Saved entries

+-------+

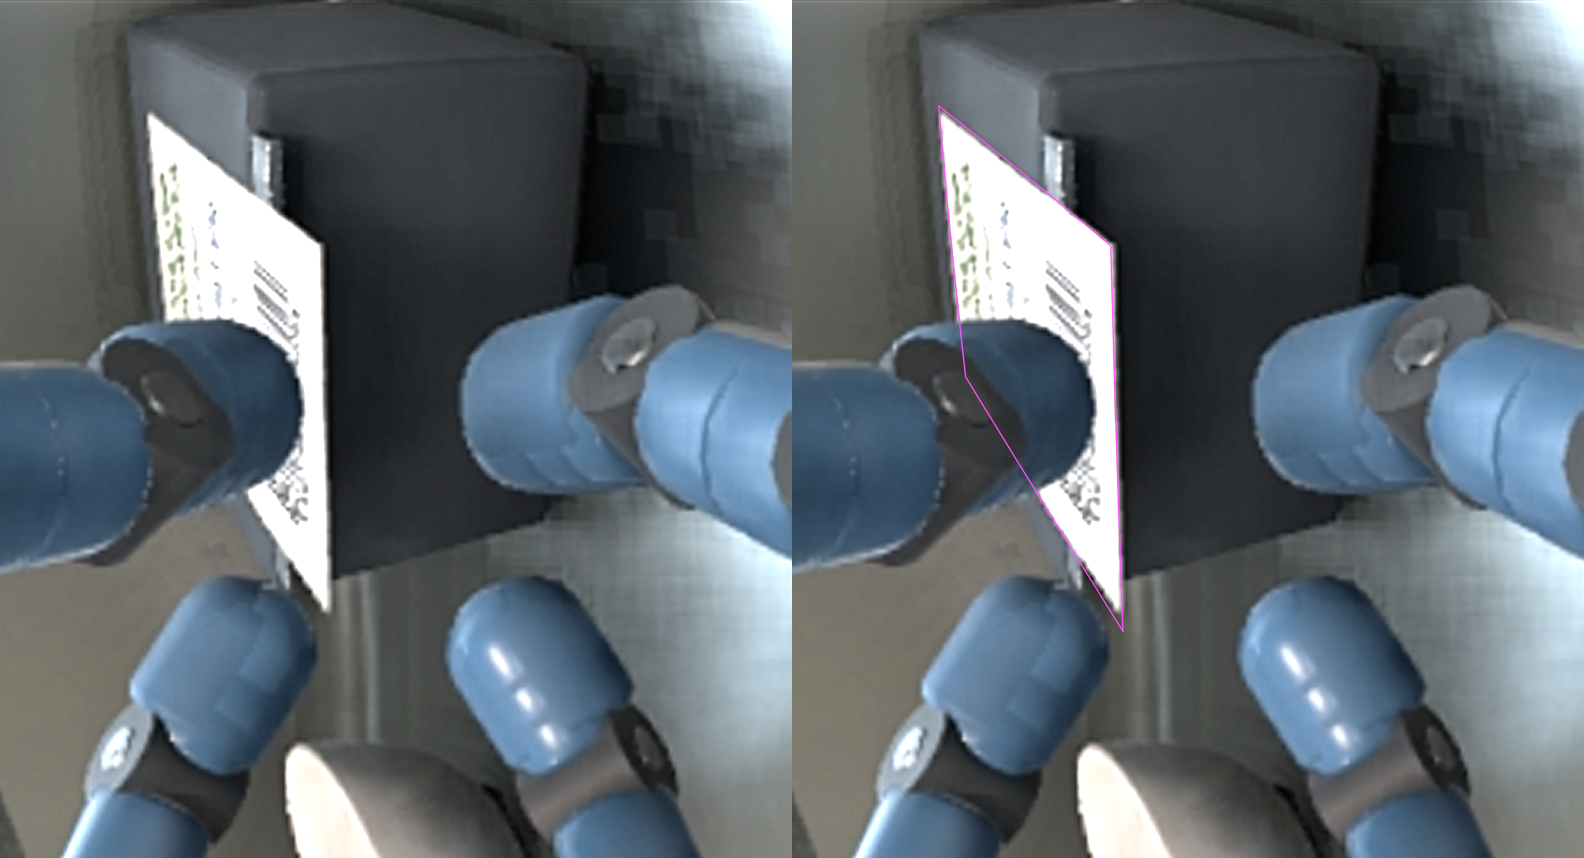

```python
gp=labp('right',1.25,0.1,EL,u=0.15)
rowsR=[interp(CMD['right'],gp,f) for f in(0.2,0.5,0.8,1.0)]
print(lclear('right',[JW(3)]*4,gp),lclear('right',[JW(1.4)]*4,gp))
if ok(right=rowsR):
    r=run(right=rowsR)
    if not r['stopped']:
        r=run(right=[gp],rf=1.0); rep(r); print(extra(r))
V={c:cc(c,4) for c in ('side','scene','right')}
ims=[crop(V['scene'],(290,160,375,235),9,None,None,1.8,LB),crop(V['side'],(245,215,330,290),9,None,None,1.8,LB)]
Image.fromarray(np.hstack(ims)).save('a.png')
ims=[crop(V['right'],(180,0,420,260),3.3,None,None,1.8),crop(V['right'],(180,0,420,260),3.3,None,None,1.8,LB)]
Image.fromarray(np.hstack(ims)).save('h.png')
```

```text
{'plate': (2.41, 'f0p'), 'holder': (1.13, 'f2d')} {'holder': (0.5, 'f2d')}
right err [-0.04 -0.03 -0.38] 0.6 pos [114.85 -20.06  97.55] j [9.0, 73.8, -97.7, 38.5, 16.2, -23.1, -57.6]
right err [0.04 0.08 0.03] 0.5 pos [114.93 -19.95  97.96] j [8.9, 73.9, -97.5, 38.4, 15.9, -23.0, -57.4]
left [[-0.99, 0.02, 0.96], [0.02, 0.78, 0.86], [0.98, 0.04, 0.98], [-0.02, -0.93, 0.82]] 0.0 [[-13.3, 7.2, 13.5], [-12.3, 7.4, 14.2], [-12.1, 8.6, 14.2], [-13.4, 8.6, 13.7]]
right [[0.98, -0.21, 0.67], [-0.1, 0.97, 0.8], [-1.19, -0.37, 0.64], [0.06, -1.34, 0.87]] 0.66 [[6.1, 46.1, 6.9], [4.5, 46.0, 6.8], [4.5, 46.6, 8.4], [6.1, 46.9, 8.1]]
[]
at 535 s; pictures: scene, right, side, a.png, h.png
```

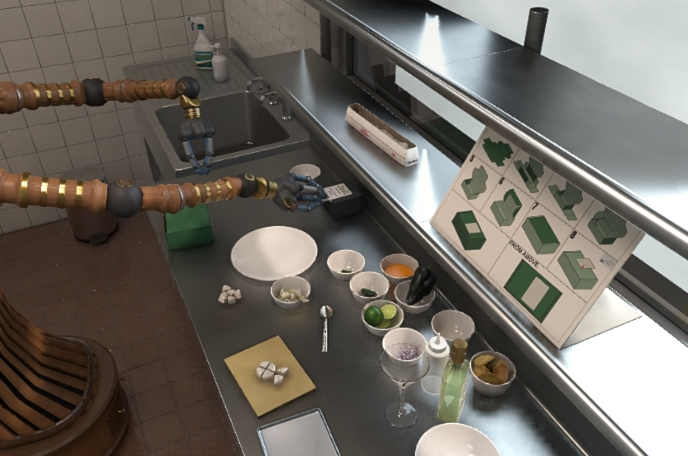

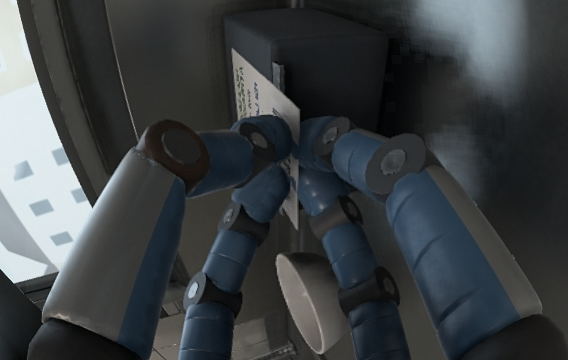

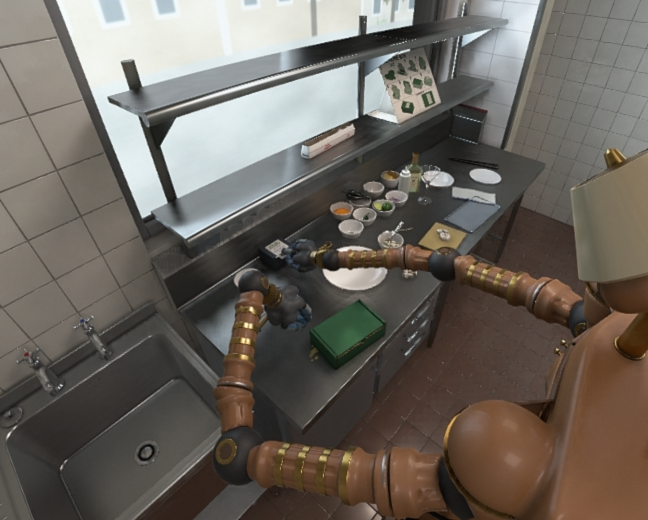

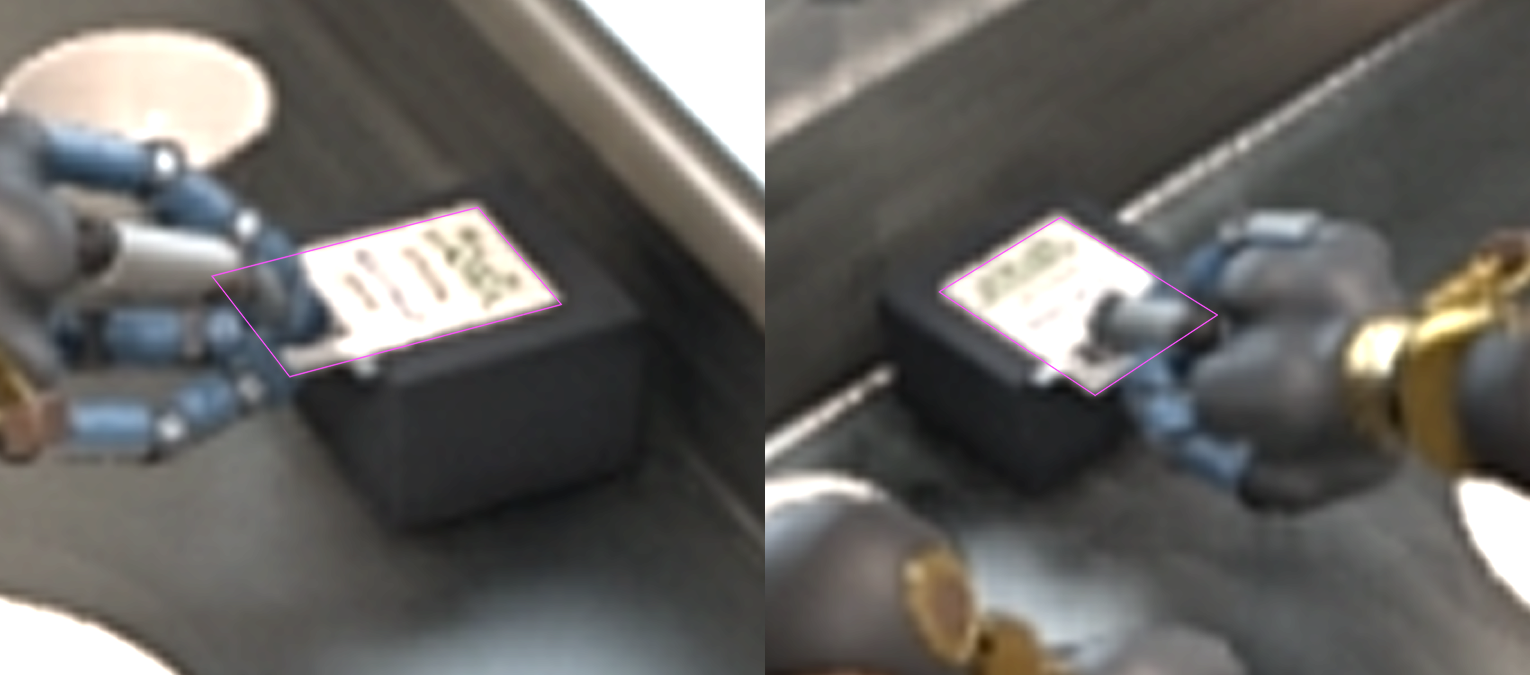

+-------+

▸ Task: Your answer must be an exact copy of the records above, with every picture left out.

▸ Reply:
```python
gp=labp('right',1.25,0.1,EL,u=0.15)
rowsR=[interp(CMD['right'],gp,f) for f in(0.2,0.5,0.8,1.0)]
print(lclear('right',[JW(3)]*4,gp),lclear('right',[JW(1.4)]*4,gp))
if ok(right=rowsR):
    r=run(right=rowsR)
    if not r['stopped']:
        r=run(right=[gp],rf=1.0); rep(r); print(extra(r))
V={c:cc(c,4) for c in ('side','scene','right')}
ims=[crop(V['scene'],(290,160,375,235),9,None,None,1.8,LB),crop(V['side'],(245,215,330,290),9,None,None,1.8,LB)]
Image.fromarray(np.hstack(ims)).save('a.png')
ims=[crop(V['right'],(180,0,420,260),3.3,None,None,1.8),crop(V['right'],(180,0,420,260),3.3,None,None,1.8,LB)]
Image.fromarray(np.hstack(ims)).save('h.png')
```

```text
{'plate': (2.41, 'f0p'), 'holder': (1.13, 'f2d')} {'holder': (0.5, 'f2d')}
right err [-0.04 -0.03 -0.38] 0.6 pos [114.85 -20.06  97.55] j [9.0, 73.8, -97.7, 38.5, 16.2, -23.1, -57.6]
right err [0.04 0.08 0.03] 0.5 pos [114.93 -19.95  97.96] j [8.9, 73.9, -97.5, 38.4, 15.9, -23.0, -57.4]
left [[-0.99, 0.02, 0.96], [0.02, 0.78, 0.86], [0.98, 0.04, 0.98], [-0.02, -0.93, 0.82]] 0.0 [[-13.3, 7.2, 13.5], [-12.3, 7.4, 14.2], [-12.1, 8.6, 14.2], [-13.4, 8.6, 13.7]]
right [[0.98, -0.21, 0.67], [-0.1, 0.97, 0.8], [-1.19, -0.37, 0.64], [0.06, -1.34, 0.87]] 0.66 [[6.1, 46.1, 6.9], [4.5, 46.0, 6.8], [4.5, 46.6, 8.4], [6.1, 46.9, 8.1]]
[]
at 535 s; pictures: scene, right, side, a.png, h.png
```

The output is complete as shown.